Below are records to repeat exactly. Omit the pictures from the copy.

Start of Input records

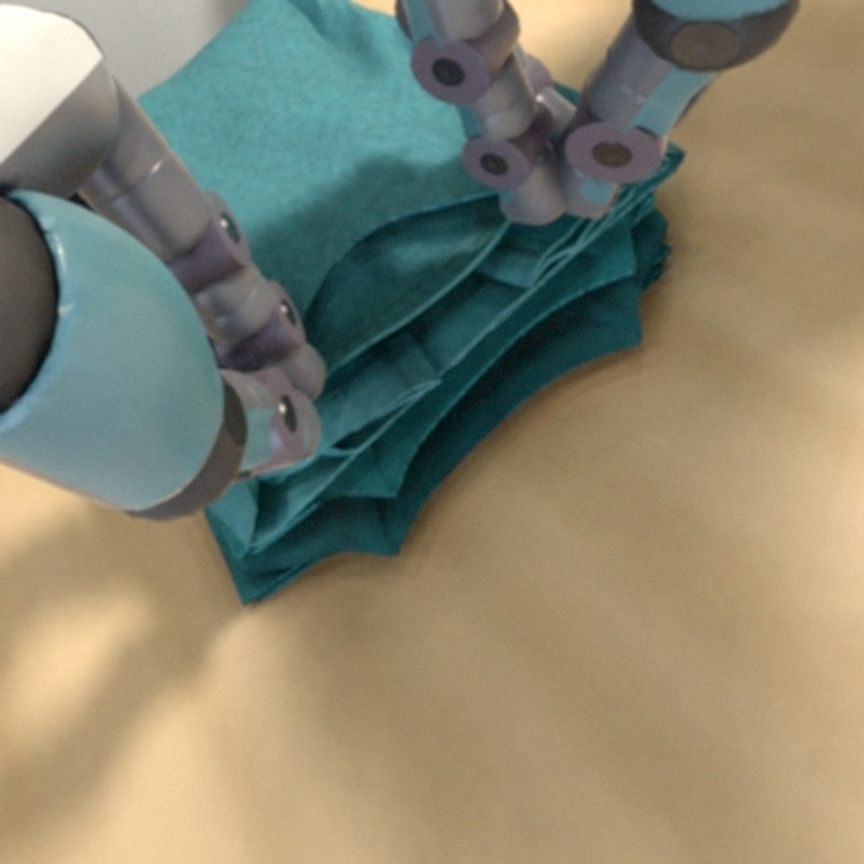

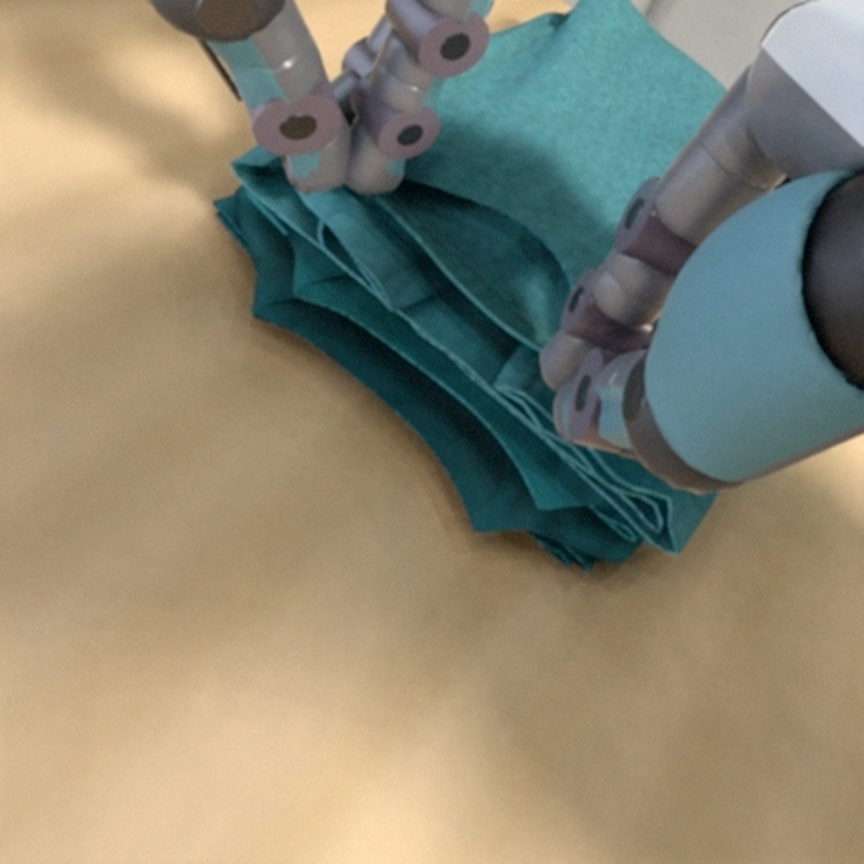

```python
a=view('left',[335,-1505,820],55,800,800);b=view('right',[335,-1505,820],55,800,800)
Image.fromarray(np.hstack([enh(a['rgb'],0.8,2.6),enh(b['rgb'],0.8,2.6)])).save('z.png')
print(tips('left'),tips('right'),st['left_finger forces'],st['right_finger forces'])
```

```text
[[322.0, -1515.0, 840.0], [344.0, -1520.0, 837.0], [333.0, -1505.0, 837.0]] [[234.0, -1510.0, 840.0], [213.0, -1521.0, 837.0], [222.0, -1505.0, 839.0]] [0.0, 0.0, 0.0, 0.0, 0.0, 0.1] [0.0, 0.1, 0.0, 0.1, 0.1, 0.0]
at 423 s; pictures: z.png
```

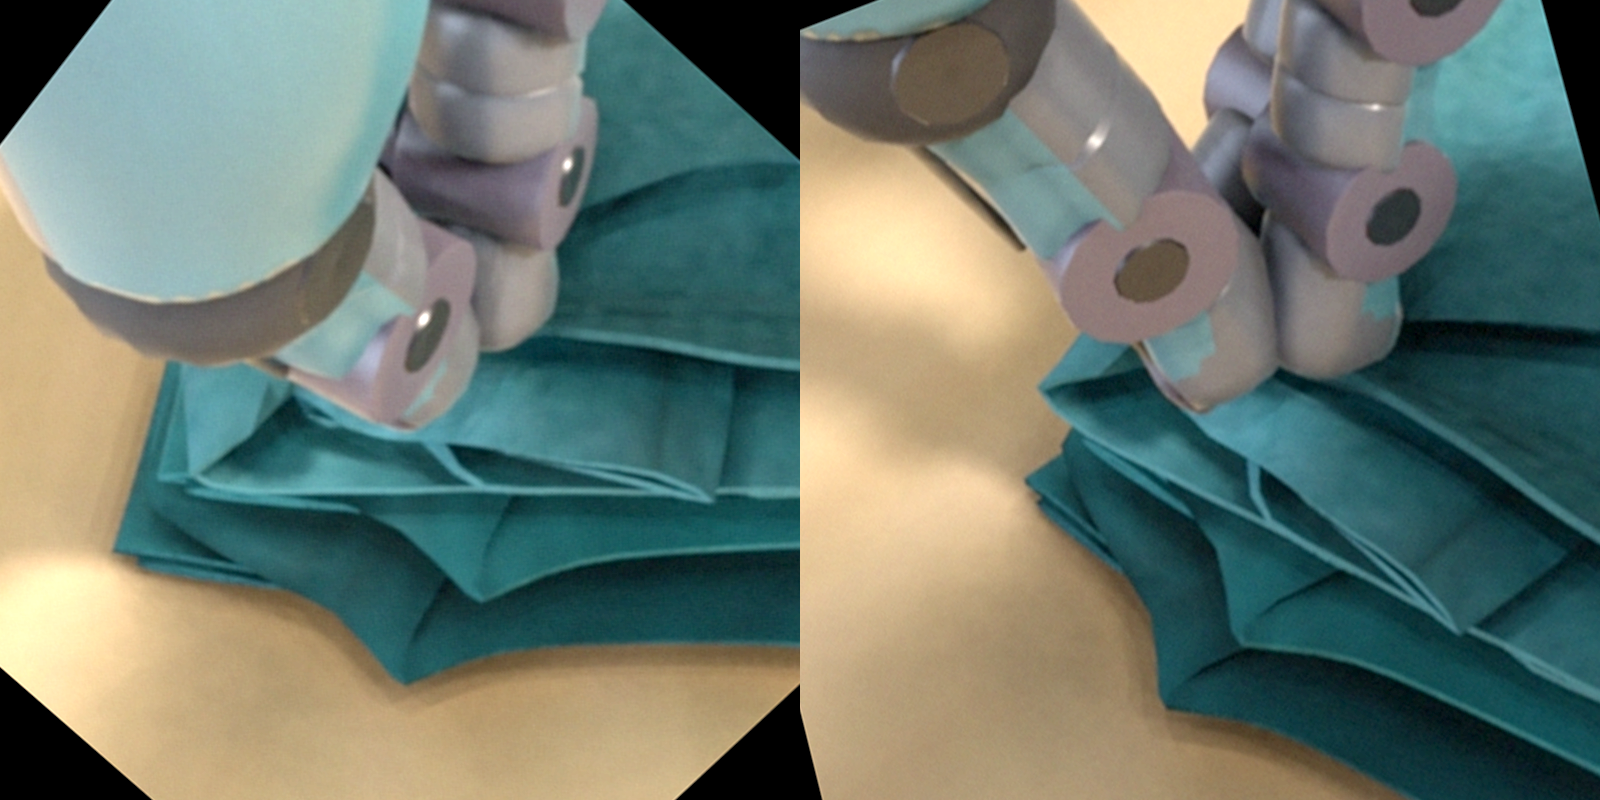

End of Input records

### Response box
```python
a=view('left',[335,-1505,820],55,800,800);b=view('right',[335,-1505,820],55,800,800)
Image.fromarray(np.hstack([enh(a['rgb'],0.8,2.6),enh(b['rgb'],0.8,2.6)])).save('z.png')
print(tips('left'),tips('right'),st['left_finger forces'],st['right_finger forces'])
```

```text
[[322.0, -1515.0, 840.0], [344.0, -1520.0, 837.0], [333.0, -1505.0, 837.0]] [[234.0, -1510.0, 840.0], [213.0, -1521.0, 837.0], [222.0, -1505.0, 839.0]] [0.0, 0.0, 0.0, 0.0, 0.0, 0.1] [0.0, 0.1, 0.0, 0.1, 0.1, 0.0]
at 423 s; pictures: z.png
```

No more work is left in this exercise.